Menurut Ibu H Yam Bkrong, Ketua Koperasi Tenun Kain Ikat Tong Bong, di Dukuh Tong Ju, Kecamatan Ea Kao, Kota Buon Ma Thuot, sejak masa dulu, warga etnis E De menggunakan citra yang dekat dari alam untuk memasukannya ke dalam motif seperti burung, kura-kura, kadal; berbagai jenis bunga, daun, pohon; atau benda-benda dalam kehidupan sehari-hari seperti lesung dan alu penggilingan padi, rumah panggung.

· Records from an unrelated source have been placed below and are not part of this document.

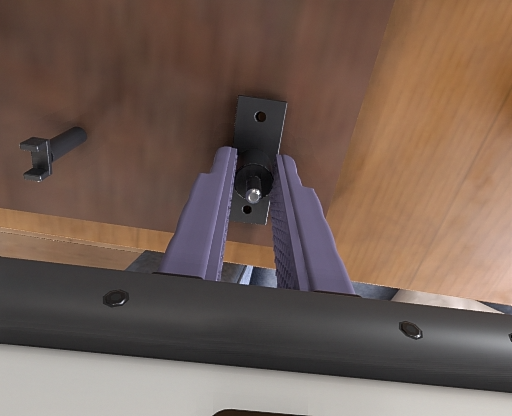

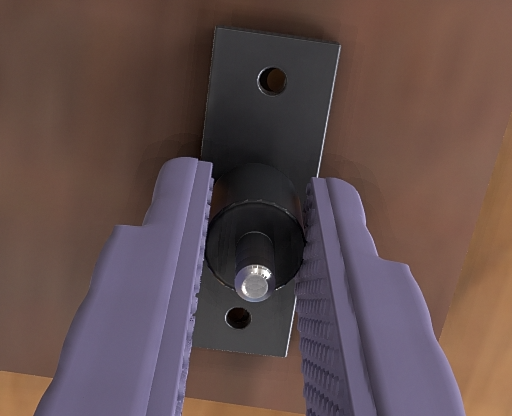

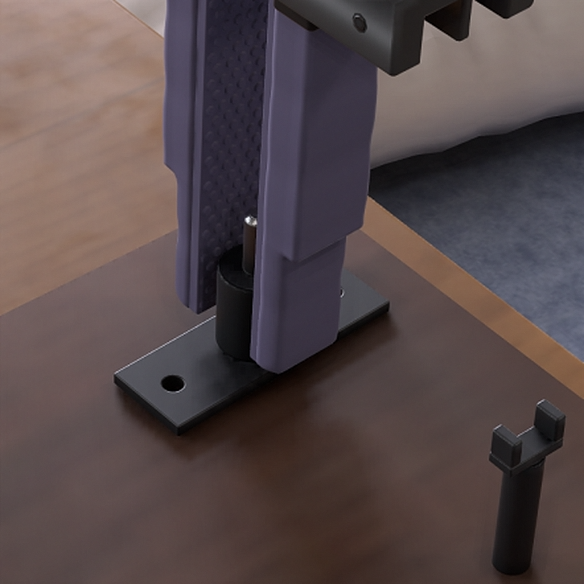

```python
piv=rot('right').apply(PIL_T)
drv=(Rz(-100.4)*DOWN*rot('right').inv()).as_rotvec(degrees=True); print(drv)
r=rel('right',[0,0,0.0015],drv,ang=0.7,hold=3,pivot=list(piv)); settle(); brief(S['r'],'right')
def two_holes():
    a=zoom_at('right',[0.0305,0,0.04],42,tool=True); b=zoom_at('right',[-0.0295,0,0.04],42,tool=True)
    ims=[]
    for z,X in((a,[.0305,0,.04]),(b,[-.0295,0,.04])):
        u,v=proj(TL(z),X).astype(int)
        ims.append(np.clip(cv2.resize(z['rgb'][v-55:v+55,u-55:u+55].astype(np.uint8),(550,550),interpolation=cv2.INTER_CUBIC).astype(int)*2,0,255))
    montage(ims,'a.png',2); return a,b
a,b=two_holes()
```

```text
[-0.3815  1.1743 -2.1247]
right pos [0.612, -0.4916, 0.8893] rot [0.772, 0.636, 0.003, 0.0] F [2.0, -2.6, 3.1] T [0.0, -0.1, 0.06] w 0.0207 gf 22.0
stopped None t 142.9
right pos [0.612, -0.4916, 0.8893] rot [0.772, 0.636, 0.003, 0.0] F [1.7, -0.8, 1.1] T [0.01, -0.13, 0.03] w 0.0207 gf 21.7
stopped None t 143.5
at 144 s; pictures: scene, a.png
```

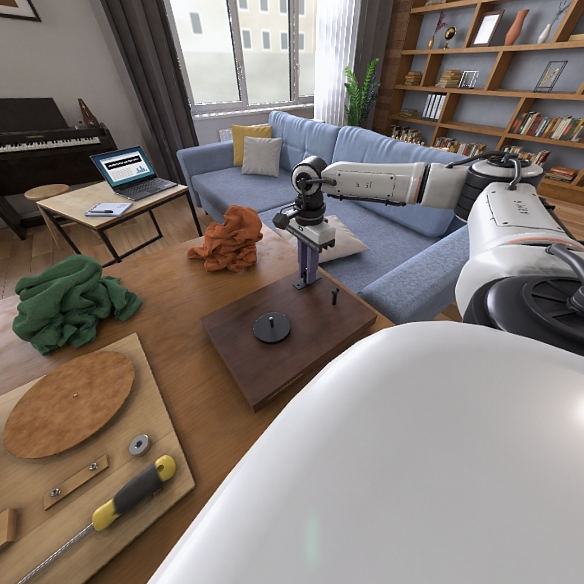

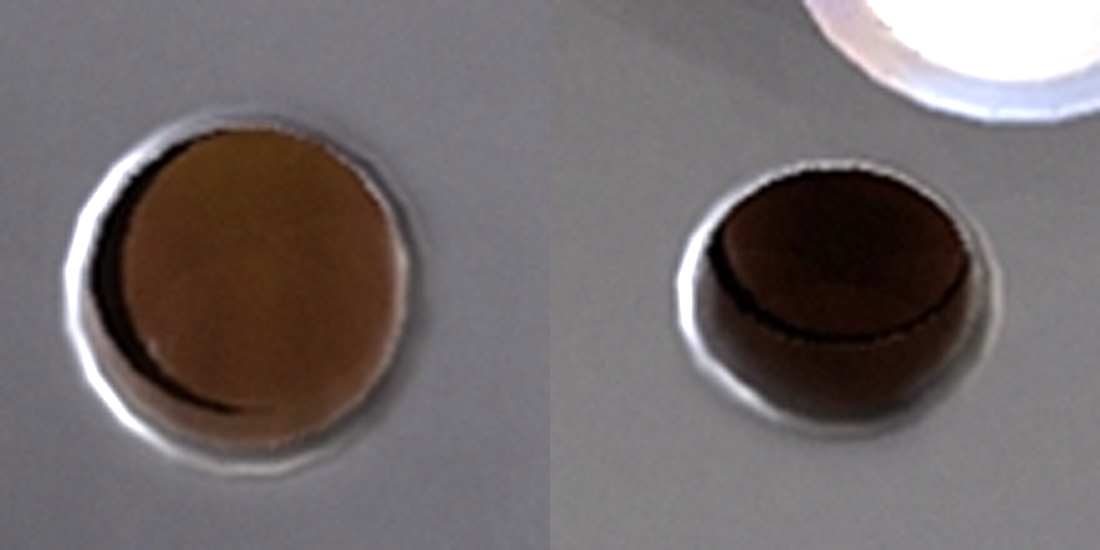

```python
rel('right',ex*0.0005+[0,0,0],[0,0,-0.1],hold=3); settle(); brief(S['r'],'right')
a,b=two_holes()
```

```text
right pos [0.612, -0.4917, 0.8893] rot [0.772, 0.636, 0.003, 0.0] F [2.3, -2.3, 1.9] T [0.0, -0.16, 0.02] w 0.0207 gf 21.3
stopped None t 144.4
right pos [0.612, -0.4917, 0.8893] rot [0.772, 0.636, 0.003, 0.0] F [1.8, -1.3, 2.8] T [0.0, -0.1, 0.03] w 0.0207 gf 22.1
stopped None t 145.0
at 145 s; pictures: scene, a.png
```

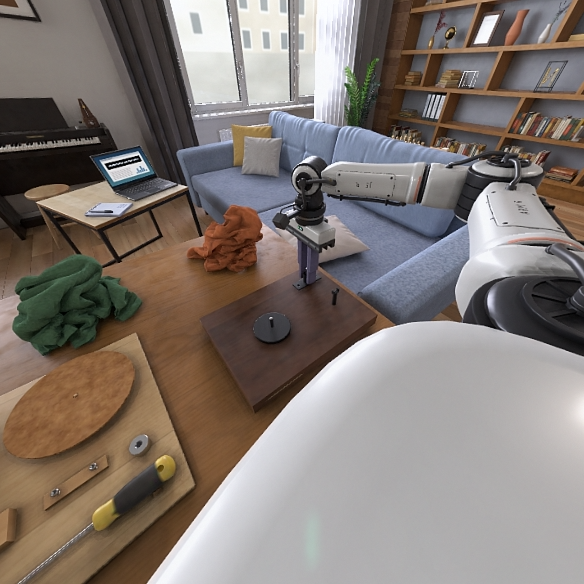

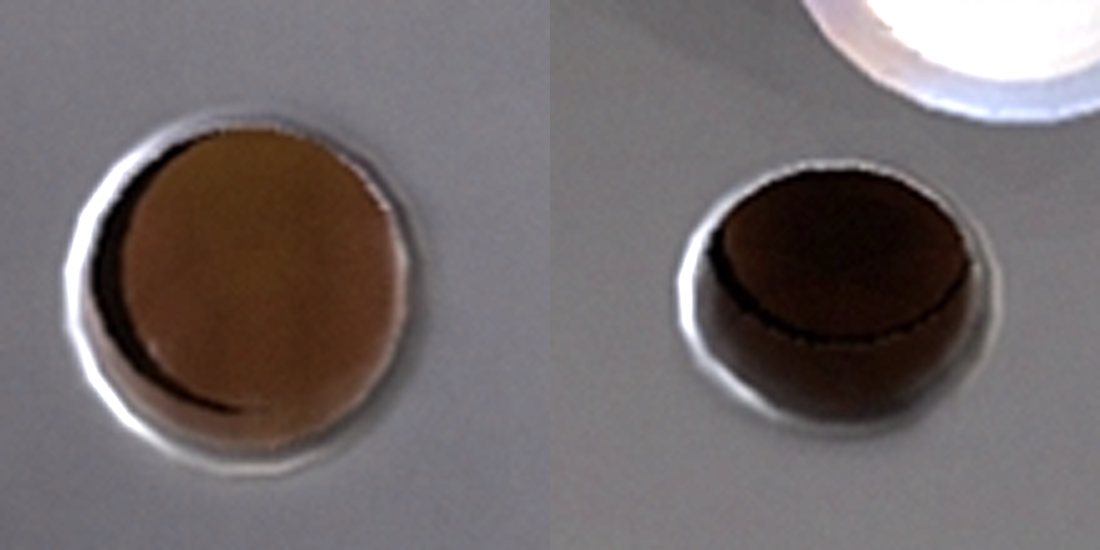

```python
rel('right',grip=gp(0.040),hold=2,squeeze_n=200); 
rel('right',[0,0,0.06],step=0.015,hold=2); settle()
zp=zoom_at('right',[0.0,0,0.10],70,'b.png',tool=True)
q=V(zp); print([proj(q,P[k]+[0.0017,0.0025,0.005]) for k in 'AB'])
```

Caritahu Tentang Motif Kain Ikat Warga Etnis Minoritas E De di Provinsi Dak Lak - ảnh 2Setiap busana memiliki motif-motif yang berbeda (Foto: VOV)

Dewasa ini dengan perkembangan sosial, benang untuk menenun kain ikat sebagian besar adalah benang industri, namun motif dan warna hiasnya tetap dibuat dengan cara tradisional. Seiring dengan itu, para perempuan etnis E De yang juga kreatif dalam pertenenunan, seperti menambahkan benang, menambahkan gambar, mencampur warna untuk membuat banyak motif yang unik, membuat kain ikat yang lebih berwarna dan unik.

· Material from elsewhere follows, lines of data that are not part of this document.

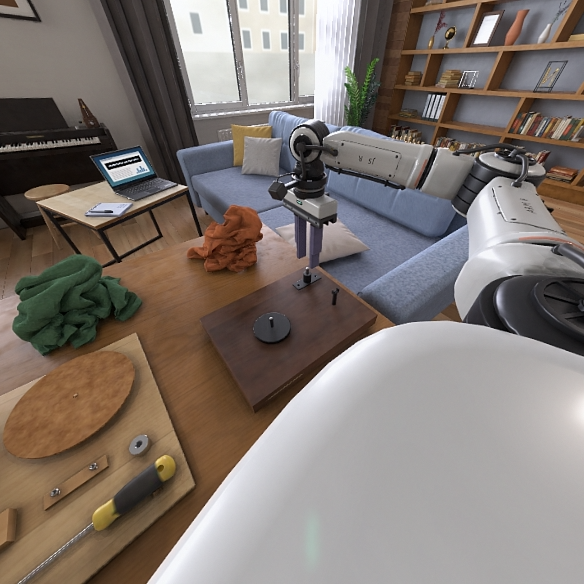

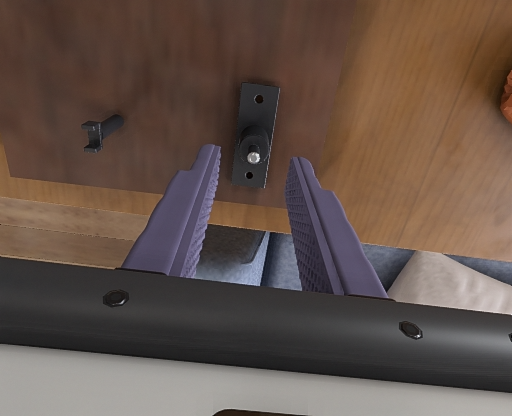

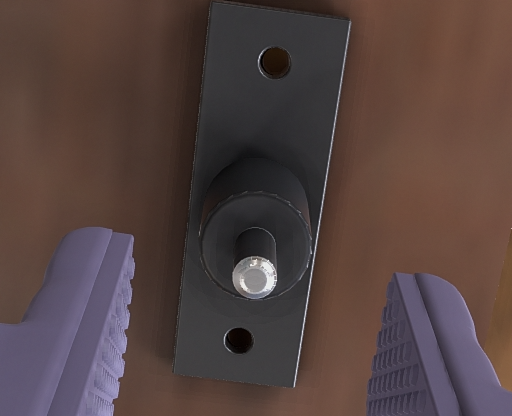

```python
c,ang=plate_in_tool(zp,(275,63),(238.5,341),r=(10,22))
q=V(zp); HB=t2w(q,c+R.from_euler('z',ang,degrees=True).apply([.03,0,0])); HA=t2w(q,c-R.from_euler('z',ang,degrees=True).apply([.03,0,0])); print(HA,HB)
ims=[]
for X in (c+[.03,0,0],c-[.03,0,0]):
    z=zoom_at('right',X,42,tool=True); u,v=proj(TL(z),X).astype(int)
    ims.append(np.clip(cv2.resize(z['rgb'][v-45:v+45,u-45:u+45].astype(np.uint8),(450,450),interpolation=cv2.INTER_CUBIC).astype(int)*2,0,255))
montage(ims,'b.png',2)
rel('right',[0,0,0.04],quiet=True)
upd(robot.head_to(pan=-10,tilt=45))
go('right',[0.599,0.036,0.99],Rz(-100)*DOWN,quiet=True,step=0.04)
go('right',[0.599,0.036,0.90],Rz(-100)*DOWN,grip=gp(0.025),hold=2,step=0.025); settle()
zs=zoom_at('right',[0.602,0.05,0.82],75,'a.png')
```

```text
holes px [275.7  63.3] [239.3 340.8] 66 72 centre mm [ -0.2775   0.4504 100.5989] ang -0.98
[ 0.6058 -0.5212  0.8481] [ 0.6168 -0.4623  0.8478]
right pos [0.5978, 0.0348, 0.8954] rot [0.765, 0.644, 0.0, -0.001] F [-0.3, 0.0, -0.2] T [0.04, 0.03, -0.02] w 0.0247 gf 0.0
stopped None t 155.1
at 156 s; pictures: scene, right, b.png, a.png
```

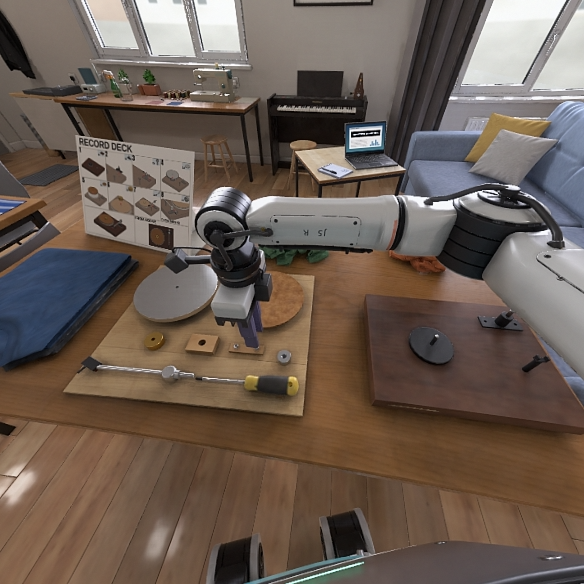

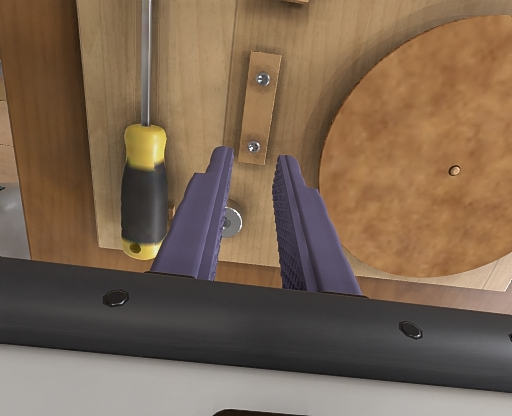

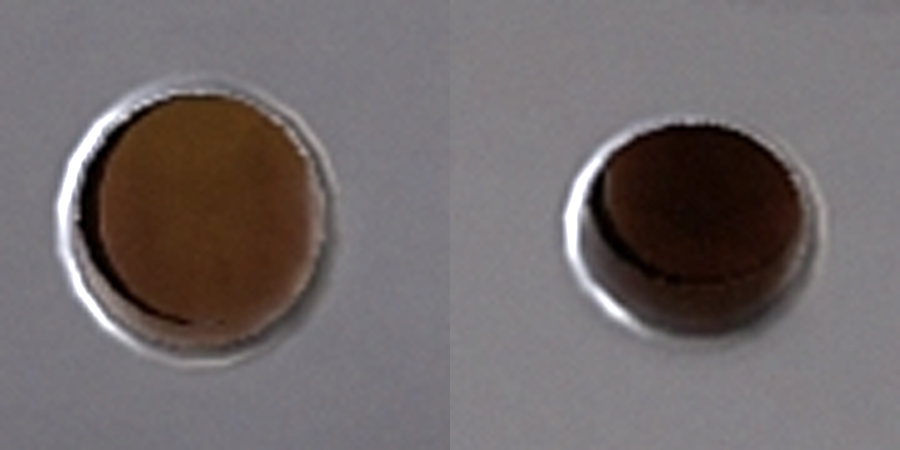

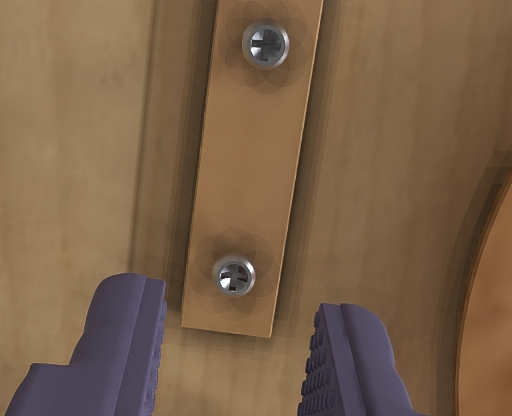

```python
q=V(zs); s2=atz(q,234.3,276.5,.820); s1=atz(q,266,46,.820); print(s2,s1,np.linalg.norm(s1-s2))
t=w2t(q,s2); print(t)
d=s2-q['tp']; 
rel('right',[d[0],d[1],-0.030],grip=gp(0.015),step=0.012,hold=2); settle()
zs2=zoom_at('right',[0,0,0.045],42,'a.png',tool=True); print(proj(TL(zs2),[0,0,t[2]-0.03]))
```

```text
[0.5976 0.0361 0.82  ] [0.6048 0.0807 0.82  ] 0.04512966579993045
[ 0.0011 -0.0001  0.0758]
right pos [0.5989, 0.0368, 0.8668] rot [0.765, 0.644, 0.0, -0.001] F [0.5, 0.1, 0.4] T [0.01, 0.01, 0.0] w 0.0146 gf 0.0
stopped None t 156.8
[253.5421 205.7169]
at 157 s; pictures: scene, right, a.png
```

“Motif di kain ikat warga etnis E De ada perbedaan, seperti baju untuk laki-laki dan perempuan digunakan motif naga, pada bagian roknya terdapat motif buah kenari, cabang-cabang bambu yang menyilang, kura-kura, penyu, dan lain-lain. Motif yang digunakan warga etnis E De tidak dimasukkan ke dalam buku, tetapi bergantung pada pemikiran dan kreativitas masing-masing individu. Sehingga saat ini, kalau ingin membuat motif yang lebih besar, kami juga mewariskan motif kuno untuk membuat motif baru, menambahkan jumlah benang dan menciptakan motif-motif baru seperti vas bunga, manusia, atau rumah”.

Dalam kehidupan modern, busana kain ikat hampir tidak lagi muncul dalam aktivitas sehari-hari masyarakat E De di Provinsi Dak Lak. Namun, pada festival-festival dan ritual penting, warga etnis minoritas E De tetap mengenakan pakaian kain ikat tradisional atau yang dibarui dengan motif-motif. Motif itu menjadi sorotan pada pakaian, menciptakan keunikan dan membuat pakain ikat E De menjadi khas di antara banyak busana  etnis-etnis lain yang bermukim di Provinsi Dak Lak./.